[Pages H2719-H2721]
From the Congressional Record Online through the Government Publishing Office [www.gpo.gov]




               ACCREDITED INVESTOR DEFINITION REVIEW ACT

  Mrs. WAGNER. Mr. Speaker, I move to suspend the rules and pass the 
bill (H.R. 1579) to amend the Securities Act of 1933 and the Dodd-Frank 
Wall Street Reform and Consumer Protection Act with respect to the 
definition of accredited investor, and for other purposes, as amended.
  The Clerk read the title of the bill.
  The text of the bill is as follows:

                               H.R. 1579

       Be it enacted by the Senate and House of Representatives of 
     the United States of America in Congress assembled,

     SECTION 1. SHORT TITLE.

       This Act may be cited as the ``Accredited Investor 
     Definition Review Act''.

     SEC. 2. CERTIFICATIONS, DESIGNATIONS, AND CREDENTIALS UNDER 
                   THE DEFINITION OF ACCREDITED INVESTOR.

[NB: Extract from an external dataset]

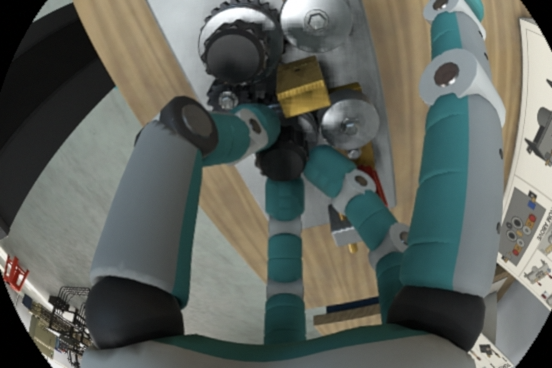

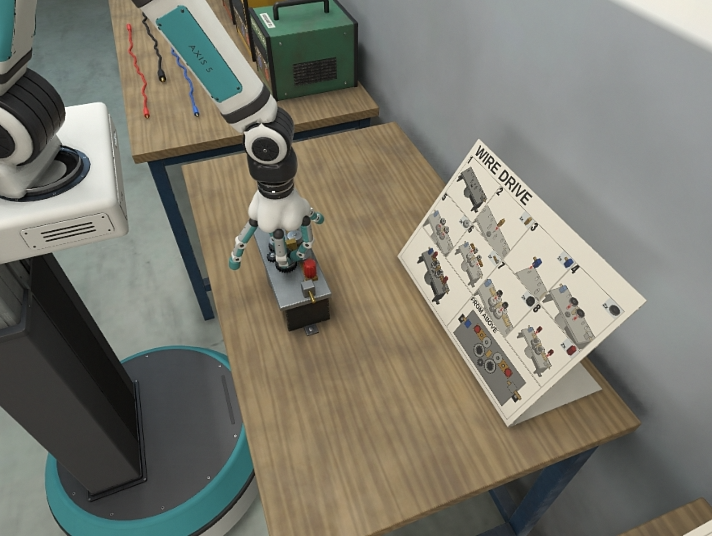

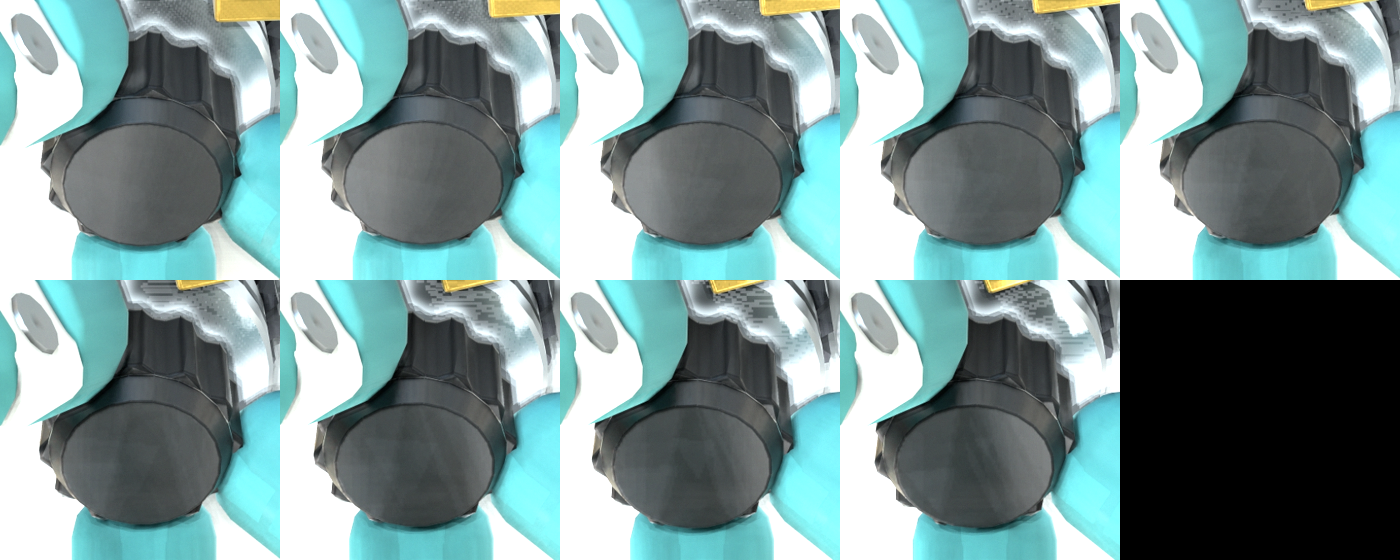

       Section 2(a)(15) of the Securities Act of 1933 (15 U.S.C. 
     77b(a)(15)) is amended--
       (1) by redesignating clauses (i) and (ii) as subparagraphs 
     (A) and (B), respectively;
       (2) in subparagraph (A), as so redesignated, by striking 
     ``adviser; or'' and inserting ``adviser;'';
       (3) in subparagraph (B), as so redesignated, by striking 
     the period at the end and inserting ``; or''; and
       (4) by adding at the end the following:
       ``(C) an individual holding such certifications, 
     designations, or credentials as the Commission determines 
     necessary or appropriate in the public interest or for the 
     protection of investors, where such list of certifications, 
     designations, or credentials shall be no less broad than 
     those certifications, designations, or credentials described 
     in the amendments made to section 230.501 of title 17, Code 
     of Federal Regulations, by the final rule of the Commission 
     titled `Accredited Investor Definition' (85 Fed. Reg. 64234; 
     published October 9, 2020).''.

     SEC. 3. PERIODIC REVIEW OF CERTIFICATIONS, DESIGNATIONS, AND 
                   CREDENTIALS.

       Section 413(b) of the Dodd-Frank Wall Street Reform and 
     Consumer Protection Act (15 U.S.C. 77b note) is amended by 
     adding at the end the following:
       ``(3) Periodic review of certifications, designations, and 
     credentials.--Not later than 18 months after the date of the 
     enactment of this paragraph and not less frequently than once 
     every 5 years thereafter, the Commission shall--
       ``(A) review the list of certifications, designations, and 
     credentials accepted with respect to meeting the requirements 
     of the definition of `accredited investor' under section 
     2(a)(15) of the Securities Act of 1933 (15 U.S.C. 77b(a)(15)) 
     and rules issued pursuant to such section;
       ``(B) add such certifications, designations, and 
     credentials to such list as the Commission determines are 
     substantially similar in measuring the financial 
     sophistication, knowledge, and experience in financial 
     matters of an individual to the certifications, designations, 
     and credentials included on such list at the time of such 
     review; and
       ``(C) adjust or modify such list as the Commission 
     determines necessary or appropriate in the public interest or 
     for the protection of investors.''.

  The SPEAKER pro tempore. Pursuant to the rule, the gentlewoman from 
Missouri (Mrs. Wagner) and the gentleman from California (Mr. Sherman) 
each will control 20 minutes.
  The Chair recognizes the gentlewoman from Missouri.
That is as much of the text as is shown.